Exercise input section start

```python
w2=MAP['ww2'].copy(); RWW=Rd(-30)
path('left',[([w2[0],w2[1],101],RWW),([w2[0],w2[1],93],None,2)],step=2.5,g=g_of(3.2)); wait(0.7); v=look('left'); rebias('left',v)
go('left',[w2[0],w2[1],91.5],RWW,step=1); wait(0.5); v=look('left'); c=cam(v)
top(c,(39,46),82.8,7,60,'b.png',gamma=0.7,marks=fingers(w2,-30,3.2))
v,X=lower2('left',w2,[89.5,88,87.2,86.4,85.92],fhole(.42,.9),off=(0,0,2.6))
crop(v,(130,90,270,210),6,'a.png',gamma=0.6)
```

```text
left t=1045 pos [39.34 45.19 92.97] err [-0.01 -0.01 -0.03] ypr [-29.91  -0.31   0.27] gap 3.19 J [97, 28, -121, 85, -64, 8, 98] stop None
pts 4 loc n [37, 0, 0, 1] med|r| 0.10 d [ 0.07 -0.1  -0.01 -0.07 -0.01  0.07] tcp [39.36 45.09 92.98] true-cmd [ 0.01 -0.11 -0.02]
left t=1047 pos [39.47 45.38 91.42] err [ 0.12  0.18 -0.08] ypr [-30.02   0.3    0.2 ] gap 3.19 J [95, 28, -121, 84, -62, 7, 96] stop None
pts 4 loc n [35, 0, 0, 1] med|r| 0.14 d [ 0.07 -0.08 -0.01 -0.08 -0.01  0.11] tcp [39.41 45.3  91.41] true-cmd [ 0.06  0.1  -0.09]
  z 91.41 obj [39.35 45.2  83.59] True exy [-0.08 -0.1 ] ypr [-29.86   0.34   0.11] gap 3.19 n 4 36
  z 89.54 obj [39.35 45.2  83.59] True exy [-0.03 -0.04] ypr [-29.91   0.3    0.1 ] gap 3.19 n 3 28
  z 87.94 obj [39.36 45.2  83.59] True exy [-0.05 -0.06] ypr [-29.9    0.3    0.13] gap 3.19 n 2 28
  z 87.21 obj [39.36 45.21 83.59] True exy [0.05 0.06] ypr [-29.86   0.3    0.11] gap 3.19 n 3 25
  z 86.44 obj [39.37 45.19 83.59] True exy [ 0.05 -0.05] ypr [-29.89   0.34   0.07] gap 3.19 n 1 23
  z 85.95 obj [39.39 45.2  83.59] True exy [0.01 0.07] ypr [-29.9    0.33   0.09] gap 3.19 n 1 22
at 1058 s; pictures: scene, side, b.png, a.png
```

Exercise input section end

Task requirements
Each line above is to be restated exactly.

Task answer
```python
w2=MAP['ww2'].copy(); RWW=Rd(-30)
path('left',[([w2[0],w2[1],101],RWW),([w2[0],w2[1],93],None,2)],step=2.5,g=g_of(3.2)); wait(0.7); v=look('left'); rebias('left',v)
go('left',[w2[0],w2[1],91.5],RWW,step=1); wait(0.5); v=look('left'); c=cam(v)
top(c,(39,46),82.8,7,60,'b.png',gamma=0.7,marks=fingers(w2,-30,3.2))
v,X=lower2('left',w2,[89.5,88,87.2,86.4,85.92],fhole(.42,.9),off=(0,0,2.6))
crop(v,(130,90,270,210),6,'a.png',gamma=0.6)
```

```text
left t=1045 pos [39.34 45.19 92.97] err [-0.01 -0.01 -0.03] ypr [-29.91  -0.31   0.27] gap 3.19 J [97, 28, -121, 85, -64, 8, 98] stop None
pts 4 loc n [37, 0, 0, 1] med|r| 0.10 d [ 0.07 -0.1  -0.01 -0.07 -0.01  0.07] tcp [39.36 45.09 92.98] true-cmd [ 0.01 -0.11 -0.02]
left t=1047 pos [39.47 45.38 91.42] err [ 0.12  0.18 -0.08] ypr [-30.02   0.3    0.2 ] gap 3.19 J [95, 28, -121, 84, -62, 7, 96] stop None
pts 4 loc n [35, 0, 0, 1] med|r| 0.14 d [ 0.07 -0.08 -0.01 -0.08 -0.01  0.11] tcp [39.41 45.3  91.41] true-cmd [ 0.06  0.1  -0.09]
  z 91.41 obj [39.35 45.2  83.59] True exy [-0.08 -0.1 ] ypr [-29.86   0.34   0.11] gap 3.19 n 4 36
  z 89.54 obj [39.35 45.2  83.59] True exy [-0.03 -0.04] ypr [-29.91   0.3    0.1 ] gap 3.19 n 3 28
  z 87.94 obj [39.36 45.2  83.59] True exy [-0.05 -0.06] ypr [-29.9    0.3    0.13] gap 3.19 n 2 28
  z 87.21 obj [39.36 45.21 83.59] True exy [0.05 0.06] ypr [-29.86   0.3    0.11] gap 3.19 n 3 25
  z 86.44 obj [39.37 45.19 83.59] True exy [ 0.05 -0.05] ypr [-29.89   0.34   0.07] gap 3.19 n 1 23
  z 85.95 obj [39.39 45.2  83.59] True exy [0.01 0.07] ypr [-29.9    0.33   0.09] gap 3.19 n 1 22
at 1058 s; pictures: scene, side, b.png, a.png
```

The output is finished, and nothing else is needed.